同爲雲州醫學院學生的她,比華國強大五歲,26歲的她已經是聞名華國醫學界,甚至在洲域也有一定名聲。
這次回國,一來是回饋母校,二來也是爲了推廣她的神外腫瘤創新手術論文,正好趕上華國強要手術張博,姬玉如急于通過一台手術,證明自己的理論給醫院大佬們看。所以軟磨硬泡之下,華國強将本來親自手術的張博交給了姬玉如。
一來姬玉如是同校師姐,曾經給予過他不少醫學上的幫助,二來姬玉如也是華國強的心中戀人,加上姬玉如的創新手術也算一種新突破,一旦臨床驗證,會給患者帶來巨大福音。
但沒想到的是,張博的顱内膠質瘤産生病變,短短時間内急速擴大,這給手術帶來了巨大的難度,姬玉如的新手術方案大膽直接,這也導緻她沒給自己留餘地,等到發現張博的膠質瘤變大,少部分深入顱内其它部位時,姬玉如限于能力,隻好采取保守措施,将張博傷口縫合。

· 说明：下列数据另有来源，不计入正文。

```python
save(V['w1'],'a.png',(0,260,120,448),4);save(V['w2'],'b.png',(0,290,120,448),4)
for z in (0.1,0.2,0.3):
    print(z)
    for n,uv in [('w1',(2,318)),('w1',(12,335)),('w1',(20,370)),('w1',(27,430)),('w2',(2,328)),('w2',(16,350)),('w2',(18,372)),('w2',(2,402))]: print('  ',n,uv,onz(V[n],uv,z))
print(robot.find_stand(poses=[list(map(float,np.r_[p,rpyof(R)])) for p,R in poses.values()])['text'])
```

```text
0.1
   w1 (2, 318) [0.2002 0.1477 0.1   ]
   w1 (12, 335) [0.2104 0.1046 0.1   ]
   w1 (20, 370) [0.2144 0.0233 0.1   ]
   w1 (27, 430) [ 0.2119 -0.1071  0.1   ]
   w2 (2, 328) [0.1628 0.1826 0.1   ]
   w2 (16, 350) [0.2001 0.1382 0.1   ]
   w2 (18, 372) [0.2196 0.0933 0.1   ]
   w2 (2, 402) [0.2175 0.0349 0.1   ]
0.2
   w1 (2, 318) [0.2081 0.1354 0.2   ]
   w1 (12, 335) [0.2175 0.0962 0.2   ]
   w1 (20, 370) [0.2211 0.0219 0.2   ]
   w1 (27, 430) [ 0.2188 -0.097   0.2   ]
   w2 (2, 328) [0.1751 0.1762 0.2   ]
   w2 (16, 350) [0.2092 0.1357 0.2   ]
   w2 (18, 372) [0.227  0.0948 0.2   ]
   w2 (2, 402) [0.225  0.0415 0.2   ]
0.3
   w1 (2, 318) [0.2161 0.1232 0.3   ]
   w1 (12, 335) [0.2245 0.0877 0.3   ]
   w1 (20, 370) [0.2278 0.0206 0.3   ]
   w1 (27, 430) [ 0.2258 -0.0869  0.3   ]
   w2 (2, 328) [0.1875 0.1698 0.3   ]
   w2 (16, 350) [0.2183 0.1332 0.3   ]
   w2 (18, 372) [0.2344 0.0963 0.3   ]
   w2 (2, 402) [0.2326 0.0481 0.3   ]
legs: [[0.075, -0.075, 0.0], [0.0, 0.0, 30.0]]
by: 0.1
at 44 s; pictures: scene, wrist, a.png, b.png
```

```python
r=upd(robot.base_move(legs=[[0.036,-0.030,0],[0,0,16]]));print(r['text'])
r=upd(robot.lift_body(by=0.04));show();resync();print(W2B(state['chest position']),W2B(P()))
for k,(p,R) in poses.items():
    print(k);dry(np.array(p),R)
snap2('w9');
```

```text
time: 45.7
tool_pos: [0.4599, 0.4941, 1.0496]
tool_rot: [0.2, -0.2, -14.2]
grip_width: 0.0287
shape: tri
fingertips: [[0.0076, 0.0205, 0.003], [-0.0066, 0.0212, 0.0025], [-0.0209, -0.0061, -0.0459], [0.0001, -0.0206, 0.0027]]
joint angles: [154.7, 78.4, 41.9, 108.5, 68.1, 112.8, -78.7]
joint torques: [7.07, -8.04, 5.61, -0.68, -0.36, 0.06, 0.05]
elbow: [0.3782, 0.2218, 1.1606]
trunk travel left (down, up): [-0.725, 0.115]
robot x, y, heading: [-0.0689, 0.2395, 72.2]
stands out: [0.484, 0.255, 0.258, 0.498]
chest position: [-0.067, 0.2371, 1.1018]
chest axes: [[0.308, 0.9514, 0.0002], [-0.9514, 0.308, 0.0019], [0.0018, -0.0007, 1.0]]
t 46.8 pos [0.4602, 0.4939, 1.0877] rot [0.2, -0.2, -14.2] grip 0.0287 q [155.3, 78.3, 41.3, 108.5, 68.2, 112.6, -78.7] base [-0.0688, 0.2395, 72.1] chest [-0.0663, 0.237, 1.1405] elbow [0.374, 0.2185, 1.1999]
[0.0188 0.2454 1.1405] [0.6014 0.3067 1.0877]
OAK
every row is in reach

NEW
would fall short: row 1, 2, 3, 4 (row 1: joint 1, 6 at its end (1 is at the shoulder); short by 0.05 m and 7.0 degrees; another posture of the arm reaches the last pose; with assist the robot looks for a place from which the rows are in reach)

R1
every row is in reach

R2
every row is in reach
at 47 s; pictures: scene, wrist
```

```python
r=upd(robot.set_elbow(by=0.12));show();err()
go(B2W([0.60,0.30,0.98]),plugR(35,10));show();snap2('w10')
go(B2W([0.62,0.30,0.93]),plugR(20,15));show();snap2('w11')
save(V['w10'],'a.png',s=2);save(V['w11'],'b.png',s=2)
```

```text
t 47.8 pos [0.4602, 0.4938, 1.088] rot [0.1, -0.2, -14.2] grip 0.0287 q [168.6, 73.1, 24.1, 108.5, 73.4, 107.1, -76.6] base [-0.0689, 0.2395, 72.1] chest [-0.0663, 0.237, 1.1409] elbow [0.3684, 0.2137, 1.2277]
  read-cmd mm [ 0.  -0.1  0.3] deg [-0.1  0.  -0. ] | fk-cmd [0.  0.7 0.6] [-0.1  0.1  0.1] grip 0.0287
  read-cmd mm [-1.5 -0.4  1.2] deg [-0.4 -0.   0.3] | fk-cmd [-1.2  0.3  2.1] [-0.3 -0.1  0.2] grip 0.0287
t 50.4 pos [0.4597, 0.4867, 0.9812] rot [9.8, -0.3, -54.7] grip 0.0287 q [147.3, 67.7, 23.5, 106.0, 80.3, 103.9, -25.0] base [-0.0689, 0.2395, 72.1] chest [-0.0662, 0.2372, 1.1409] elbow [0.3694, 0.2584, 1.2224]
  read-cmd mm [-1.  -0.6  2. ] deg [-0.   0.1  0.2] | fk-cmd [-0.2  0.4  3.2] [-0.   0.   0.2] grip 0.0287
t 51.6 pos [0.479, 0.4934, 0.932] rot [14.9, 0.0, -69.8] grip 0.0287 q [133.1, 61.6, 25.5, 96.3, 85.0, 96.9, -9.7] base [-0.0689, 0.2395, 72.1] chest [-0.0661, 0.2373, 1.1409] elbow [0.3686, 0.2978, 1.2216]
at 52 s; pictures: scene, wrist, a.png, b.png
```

由于膠質瘤深入顱内與其餘神經糾纏不清,未能一次性切除,導緻張博病情惡化。盡管切除了百分之98的膠質瘤,但還有殘留的瘤很可能引發再次病變,一旦如此真的神仙難救了。
“玉如,先前我就說過要對張博的手術持謹慎态度,都怪我,沒能說服你。一會兒小師弟來了你把一切過錯推我身上吧!”華國強有些懊惱的道。
“膠質瘤本身界限模糊不清,哪怕我動用了最先進的輔助影像設備,也無法達到50微米,這也是我不敢貿然繼續動刀的原因,我怕繼續動刀了,他會直接死在手術台上。”
姬玉如無奈搖頭道“沒有必要這麽委曲求全,手術能做到這個地步,我問心無愧,我也相信沒有第二人有能力完全解決張博的膠質瘤。”
“我的兒子啊!”咣當一聲,這時,病房門推開,一對五六十的老年夫婦推開門沖了進來,沖着張博病床沖去,頓時一陣嚎啕大哭,赫然是張博的父母。
張洪福眼睛一陣發紅,沖着姬玉如兩人焦急問道“大夫,我兒子手術成功了嗎?怎麽樣了?”華國強正要說話。
一旁的姬玉如淡然道“手術失敗了,病人如能安全度過今晚12點,将有很大希望存活半年時間,家屬們要有思想準備!”